Recently I received an exercise that I do not quite understand. It is as follows.
Let $$ y'' + 20y' + 19y = 0, \qquad y(0) = 1 \quad y'(0) = -10 \quad t \geq 0 $$
be the relevant IVP. Solve it using 3rd order Adams-Moulton method, i.e.
$$y_{j+2} - y_{j+1} = \frac{h}{12}(5f(t_{j+2},y_{j+2})+8f(t_{j+1}, y_{j+1})-f(t_j,y_j)).$$
Estimate the value $y_{j+2}$ via fixed-point iteration. What is the maximum size of $h$ s.t. the fixed-point iteration still converges?

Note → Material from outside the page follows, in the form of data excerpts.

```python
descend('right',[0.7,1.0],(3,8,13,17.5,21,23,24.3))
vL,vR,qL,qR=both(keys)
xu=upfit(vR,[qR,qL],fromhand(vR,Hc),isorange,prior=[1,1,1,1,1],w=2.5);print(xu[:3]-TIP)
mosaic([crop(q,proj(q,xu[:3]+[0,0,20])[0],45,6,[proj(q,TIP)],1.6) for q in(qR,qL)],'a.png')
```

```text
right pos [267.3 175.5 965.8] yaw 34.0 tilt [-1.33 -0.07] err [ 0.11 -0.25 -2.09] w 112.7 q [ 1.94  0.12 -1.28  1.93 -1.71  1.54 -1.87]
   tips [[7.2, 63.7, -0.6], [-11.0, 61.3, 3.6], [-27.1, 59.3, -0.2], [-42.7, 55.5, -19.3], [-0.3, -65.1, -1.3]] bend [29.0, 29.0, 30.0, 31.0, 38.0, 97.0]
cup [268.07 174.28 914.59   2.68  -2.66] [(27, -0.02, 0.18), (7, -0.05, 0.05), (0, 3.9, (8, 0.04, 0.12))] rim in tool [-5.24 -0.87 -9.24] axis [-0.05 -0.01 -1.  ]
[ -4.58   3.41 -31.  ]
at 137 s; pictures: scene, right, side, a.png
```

First of all, how am I supposed to solve it? There is no specified range for approximations. Or should I consider taking the limit $h \to 0$ for the method above?
Second, how do I estimate $y_{j+2}$ via fixed-point iteration and determine the maximum step size? I know for example Banach's fixed-point theorem but I can't seem to figure out its application to multi step methods.
The equation as it is is a fixed point iteration for $y_{j+2}$. What is its Lipschitz constant considering that the Lipschitz constant of $f$ can be bounded by $20$?
For the initial point of the iteration, you could just extrapolate from the known values of $y_j, y_{j+1}$. This could be enhanced by also using the (previously already computed) value of $f(t_{j+1},y_{j+1})$.
Update: The directly read off fixed point equation is $$ y_{j+2}=T(y_{j+2})=C+\frac{5h}{12}f(t_{j+2},y_{j+2}). $$ $T$ has thus Lipschitz constant $L_T=\frac{5}{12}L_fh$ if $L_f$ is the $y$-Lipschitz constant of $f$. Now one has to ensure that $L_T<1$ or $L_fh<2.4$ if the associated fixed-point iteration is to converge.